Published:
18-Feb-08
ProSiebenSat.1 is to scrap its two HDTV simulcast channels, ProSieben HD and Sat.1 HD, dealing a blow to the development of HDTV in Germany. The surprise decision led to immediate outcry among German platform operators as the move leaves just one free-to-air HD channel in the German market: the small Anixe HD channel. It is likely that no other major free channel will launch before 2010, when ProSiebenSat.1 plans to re-launch services and both ARD and ZDF are planning to launch HD feeds in time for Vancouver Winter Olympics.
Our take...
The termination of ProSiebenSat.1 HD channels is a vote of no confidence in German HD TV. The group was an HD pioneer in Europe, launching its HD feeds as early as October 2005. ProSieben blamed the termination of the channels on a disappointing consumer uptake (only 150,000 homes watching the HD feeds, through cable or satellite after two years of operation). The audience was too small to justify the uplink and transmission costs. Despite the set-back, ProSieben hinted that it will re-launch the channels in 2010, by which time it will have extra transponder capacity and the HD-ready market should have developed.

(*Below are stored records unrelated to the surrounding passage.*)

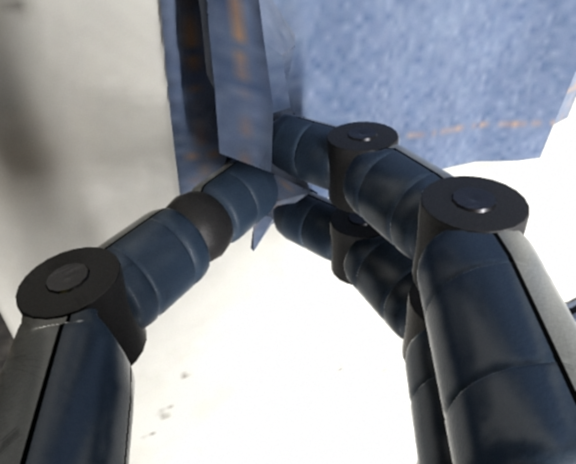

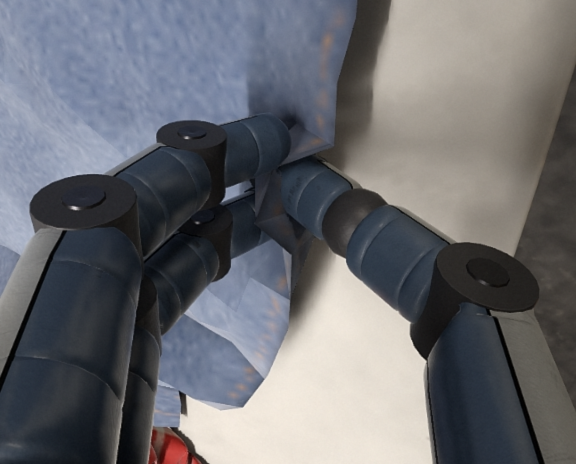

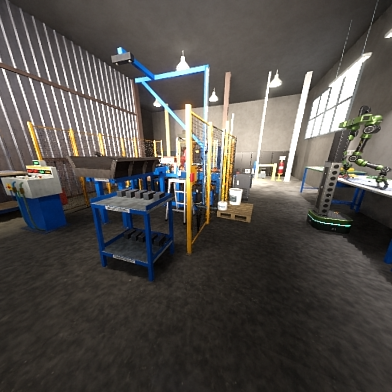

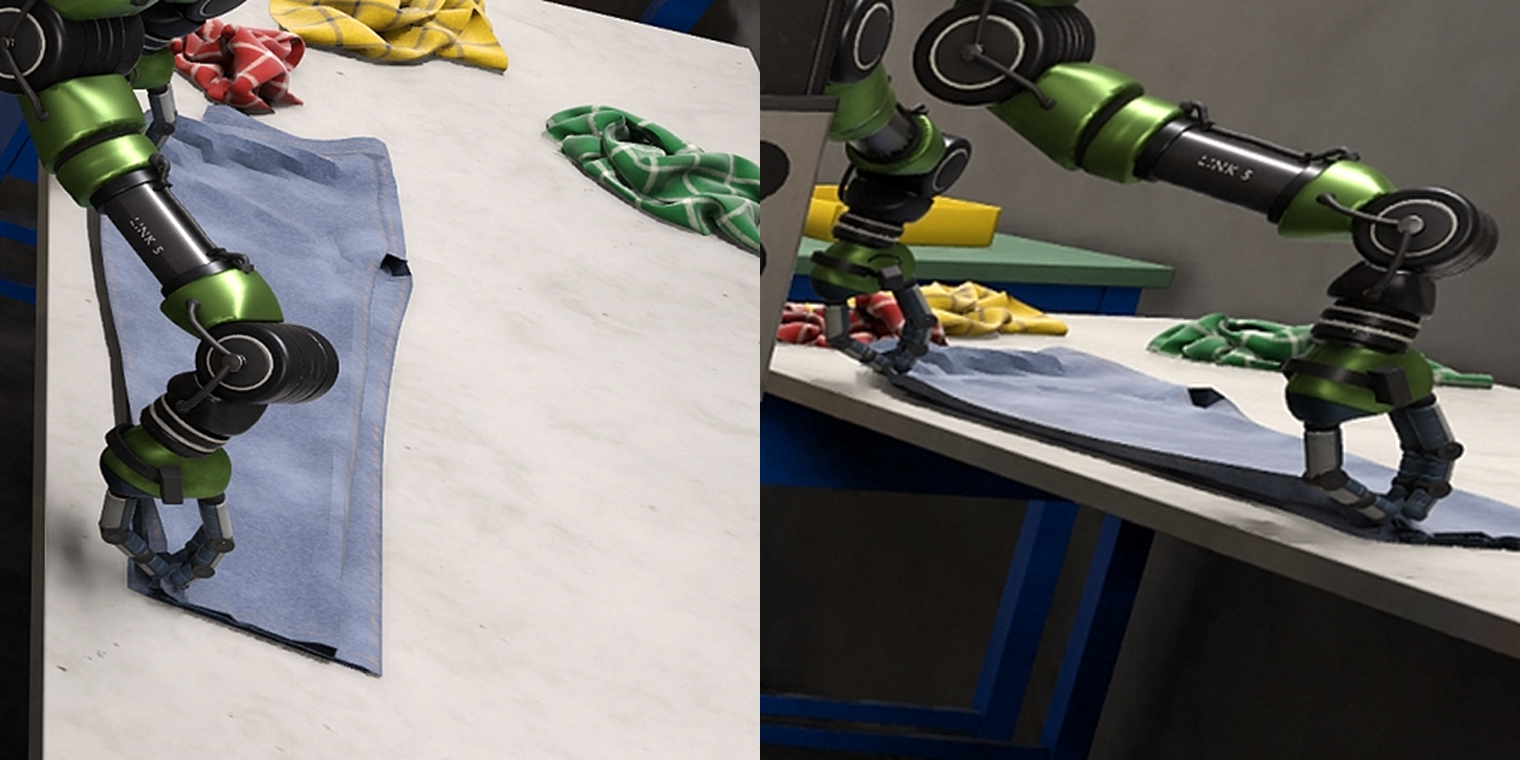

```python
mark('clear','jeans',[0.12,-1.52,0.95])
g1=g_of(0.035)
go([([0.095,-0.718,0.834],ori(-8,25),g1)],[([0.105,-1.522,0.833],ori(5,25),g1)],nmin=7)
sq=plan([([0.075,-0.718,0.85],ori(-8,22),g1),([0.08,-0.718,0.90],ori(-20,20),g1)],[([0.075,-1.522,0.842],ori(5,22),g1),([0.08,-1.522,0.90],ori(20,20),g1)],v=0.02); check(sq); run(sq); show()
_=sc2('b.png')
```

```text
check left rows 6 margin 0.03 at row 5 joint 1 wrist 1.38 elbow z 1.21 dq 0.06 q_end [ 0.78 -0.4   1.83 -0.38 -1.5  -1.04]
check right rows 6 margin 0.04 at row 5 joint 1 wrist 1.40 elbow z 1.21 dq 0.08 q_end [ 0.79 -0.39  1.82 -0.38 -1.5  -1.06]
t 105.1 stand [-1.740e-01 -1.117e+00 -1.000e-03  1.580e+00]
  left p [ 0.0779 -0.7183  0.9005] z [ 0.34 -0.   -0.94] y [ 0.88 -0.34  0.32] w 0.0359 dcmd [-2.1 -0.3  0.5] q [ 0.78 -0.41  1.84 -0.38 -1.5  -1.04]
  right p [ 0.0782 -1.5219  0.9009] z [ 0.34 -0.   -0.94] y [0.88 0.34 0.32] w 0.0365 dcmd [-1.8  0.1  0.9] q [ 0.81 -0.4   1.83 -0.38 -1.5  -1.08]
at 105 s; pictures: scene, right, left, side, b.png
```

ProSieben's move represents yet another blow for pay TV operator Premiere, which is also having trouble selling HD to the German public. Its HD package added just two further pay HD channels to those offered by ProSieben. Premiere reached just 110,000 HD subscribers at the end of 2007 after two full years offering the package. Premiere HD quarterly additions are currently running at 15,000, compared to 60,000 for BSkyB in the UK. Due to the lack of HD content in Germany, we forecast only 4.6m HD homes (of which 750,000 for Premiere) in Germany by 2012, or 12 per cent of the population, half our Western Europe average forecast uptake (25 per cent).
In stark contrast to Germany, Austria will kick-start its HD migration in the next few weeks as public broadcaster ORF introduces an ORF1 simulcast before the UEFA Soccer Championship due to take place this summer in Austria and Switzerland. The feed should begin on free satellite and rapidly become available through IPTV (trials are already underway with Telekom Austria) and digital cable.